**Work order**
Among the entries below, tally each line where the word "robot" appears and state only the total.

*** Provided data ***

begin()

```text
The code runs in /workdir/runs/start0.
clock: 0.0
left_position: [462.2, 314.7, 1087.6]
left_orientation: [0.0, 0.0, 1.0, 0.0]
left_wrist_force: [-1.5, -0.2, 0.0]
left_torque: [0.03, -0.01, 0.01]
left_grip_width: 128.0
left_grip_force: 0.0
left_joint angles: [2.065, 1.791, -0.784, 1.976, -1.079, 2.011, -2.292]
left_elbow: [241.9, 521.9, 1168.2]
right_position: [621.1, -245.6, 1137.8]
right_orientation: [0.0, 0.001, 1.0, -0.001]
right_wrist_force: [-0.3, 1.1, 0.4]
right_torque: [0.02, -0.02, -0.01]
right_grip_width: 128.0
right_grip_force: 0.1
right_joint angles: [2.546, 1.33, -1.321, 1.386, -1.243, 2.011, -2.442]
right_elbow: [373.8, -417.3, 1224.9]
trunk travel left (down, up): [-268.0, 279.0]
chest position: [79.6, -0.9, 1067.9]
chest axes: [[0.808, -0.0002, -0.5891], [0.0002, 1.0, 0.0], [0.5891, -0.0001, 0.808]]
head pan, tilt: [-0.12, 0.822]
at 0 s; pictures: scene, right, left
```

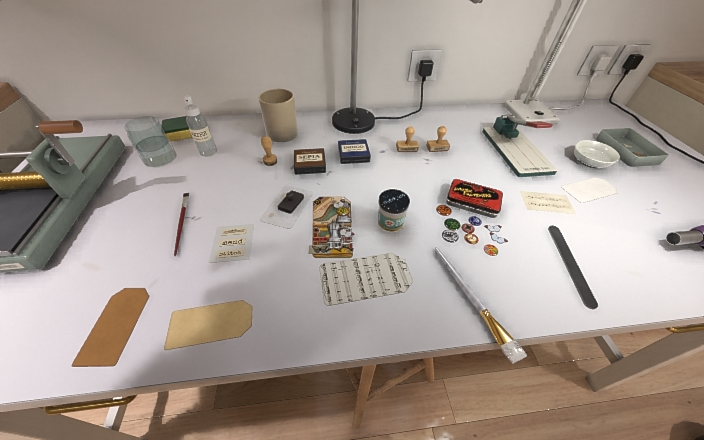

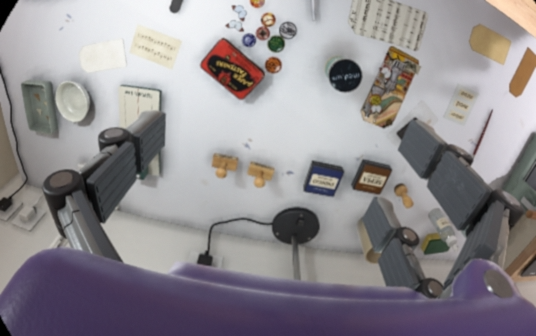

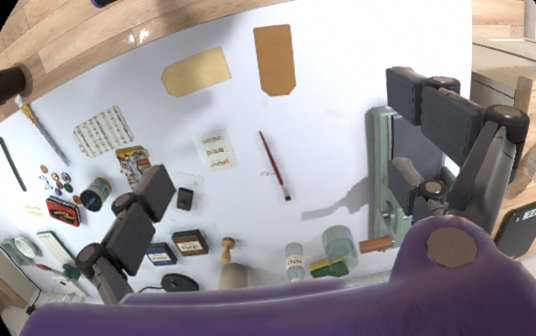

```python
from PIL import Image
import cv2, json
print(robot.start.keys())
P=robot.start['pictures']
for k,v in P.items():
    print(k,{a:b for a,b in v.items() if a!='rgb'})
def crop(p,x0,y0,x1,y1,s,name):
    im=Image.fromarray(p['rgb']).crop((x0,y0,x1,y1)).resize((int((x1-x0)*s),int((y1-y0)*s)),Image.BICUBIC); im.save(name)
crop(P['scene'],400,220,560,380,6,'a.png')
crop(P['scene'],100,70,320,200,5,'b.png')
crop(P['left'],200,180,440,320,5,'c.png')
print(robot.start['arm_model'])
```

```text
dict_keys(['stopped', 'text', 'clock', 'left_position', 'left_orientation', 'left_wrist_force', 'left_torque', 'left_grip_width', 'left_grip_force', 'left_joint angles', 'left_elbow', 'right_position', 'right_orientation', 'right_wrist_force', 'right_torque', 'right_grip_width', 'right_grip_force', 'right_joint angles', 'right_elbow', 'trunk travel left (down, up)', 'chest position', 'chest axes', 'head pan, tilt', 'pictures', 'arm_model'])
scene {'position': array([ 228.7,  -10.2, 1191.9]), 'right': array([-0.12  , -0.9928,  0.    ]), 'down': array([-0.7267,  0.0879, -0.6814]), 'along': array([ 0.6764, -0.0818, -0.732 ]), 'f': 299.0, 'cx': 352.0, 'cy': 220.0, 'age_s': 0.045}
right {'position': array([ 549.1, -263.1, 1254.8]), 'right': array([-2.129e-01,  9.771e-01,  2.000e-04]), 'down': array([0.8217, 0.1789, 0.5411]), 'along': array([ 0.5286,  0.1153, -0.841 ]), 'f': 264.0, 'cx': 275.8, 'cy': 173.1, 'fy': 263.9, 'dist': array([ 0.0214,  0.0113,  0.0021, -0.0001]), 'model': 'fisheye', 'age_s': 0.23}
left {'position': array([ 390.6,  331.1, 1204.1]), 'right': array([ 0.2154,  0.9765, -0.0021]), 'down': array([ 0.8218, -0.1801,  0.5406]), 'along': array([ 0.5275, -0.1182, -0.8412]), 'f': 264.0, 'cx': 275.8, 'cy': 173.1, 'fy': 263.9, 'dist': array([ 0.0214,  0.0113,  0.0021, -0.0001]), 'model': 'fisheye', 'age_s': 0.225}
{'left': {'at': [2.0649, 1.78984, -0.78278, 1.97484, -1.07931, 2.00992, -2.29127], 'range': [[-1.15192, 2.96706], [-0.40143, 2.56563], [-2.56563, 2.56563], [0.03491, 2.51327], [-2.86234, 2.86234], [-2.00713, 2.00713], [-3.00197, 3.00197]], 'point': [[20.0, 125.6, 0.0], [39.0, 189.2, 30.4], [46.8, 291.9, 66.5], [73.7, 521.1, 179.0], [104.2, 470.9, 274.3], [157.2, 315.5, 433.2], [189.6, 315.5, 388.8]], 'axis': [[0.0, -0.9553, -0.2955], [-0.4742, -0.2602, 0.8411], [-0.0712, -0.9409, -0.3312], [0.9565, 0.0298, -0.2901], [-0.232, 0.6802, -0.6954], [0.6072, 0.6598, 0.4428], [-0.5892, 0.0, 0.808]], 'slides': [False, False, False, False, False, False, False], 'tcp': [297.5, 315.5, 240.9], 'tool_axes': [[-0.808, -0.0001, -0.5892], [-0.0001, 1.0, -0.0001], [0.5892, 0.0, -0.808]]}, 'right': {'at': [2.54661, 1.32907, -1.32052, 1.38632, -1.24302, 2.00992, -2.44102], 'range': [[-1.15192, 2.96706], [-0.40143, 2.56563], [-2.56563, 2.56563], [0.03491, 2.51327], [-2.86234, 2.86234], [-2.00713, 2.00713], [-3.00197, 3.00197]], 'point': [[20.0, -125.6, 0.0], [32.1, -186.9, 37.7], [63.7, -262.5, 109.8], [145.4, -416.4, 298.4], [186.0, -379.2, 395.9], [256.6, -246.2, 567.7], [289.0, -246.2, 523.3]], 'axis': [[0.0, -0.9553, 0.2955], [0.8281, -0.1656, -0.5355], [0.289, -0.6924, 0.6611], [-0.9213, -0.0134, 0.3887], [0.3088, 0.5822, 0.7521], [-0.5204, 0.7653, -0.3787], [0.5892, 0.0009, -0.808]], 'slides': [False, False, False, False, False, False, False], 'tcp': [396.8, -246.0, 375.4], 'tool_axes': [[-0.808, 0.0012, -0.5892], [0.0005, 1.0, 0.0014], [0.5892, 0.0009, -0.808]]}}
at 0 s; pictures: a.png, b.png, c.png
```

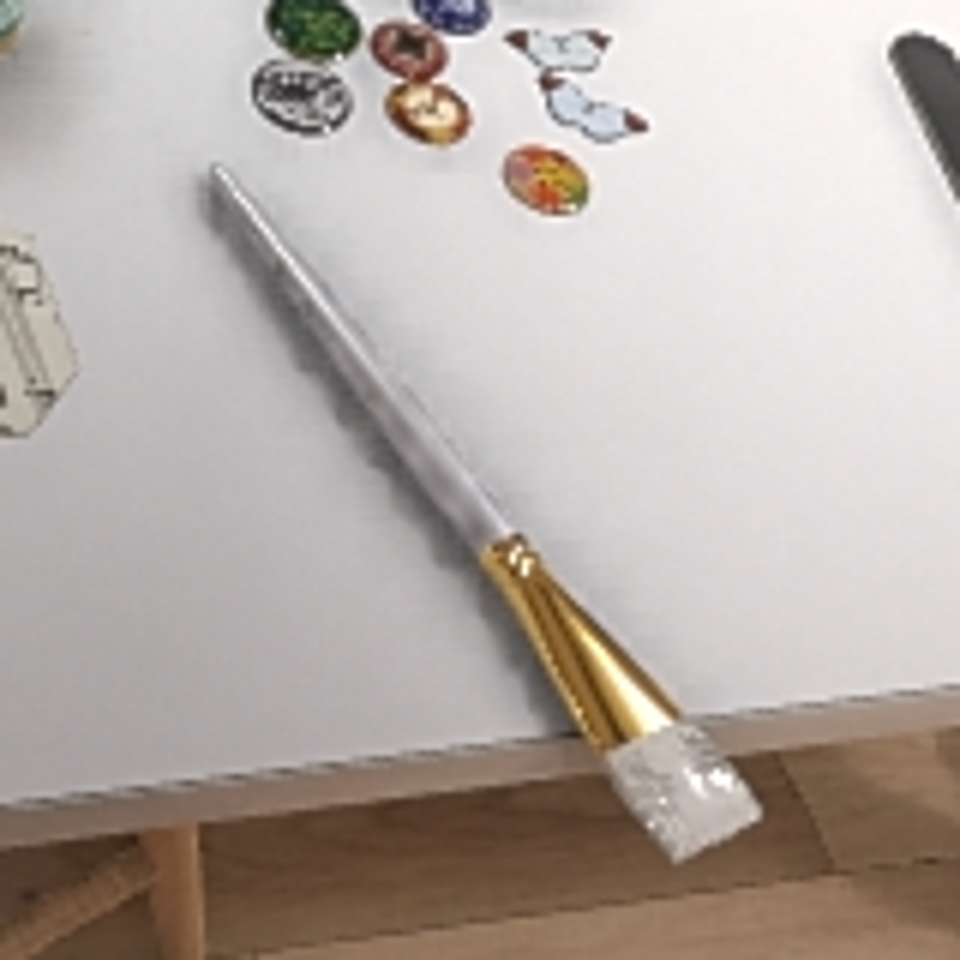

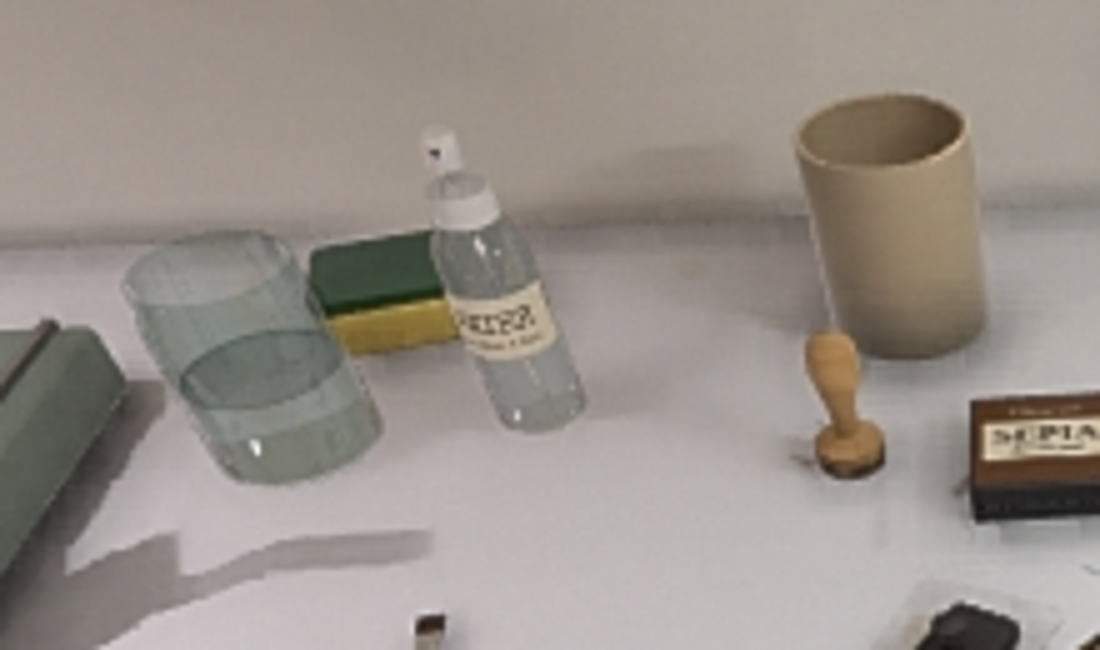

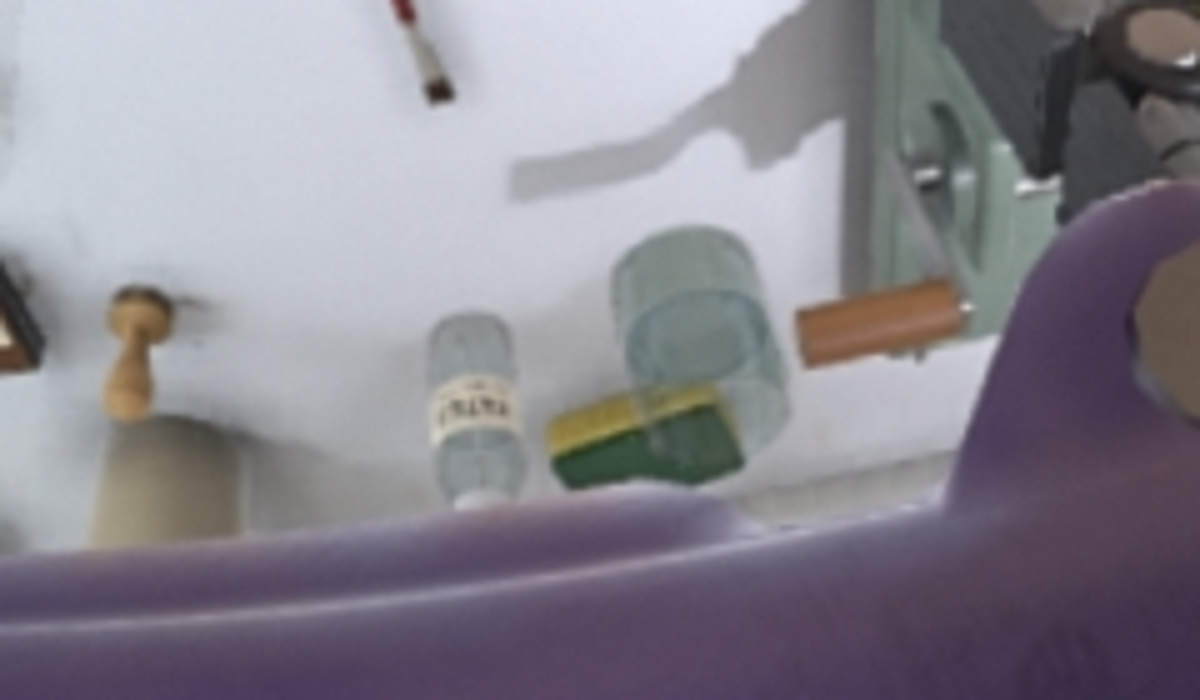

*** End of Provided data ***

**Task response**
3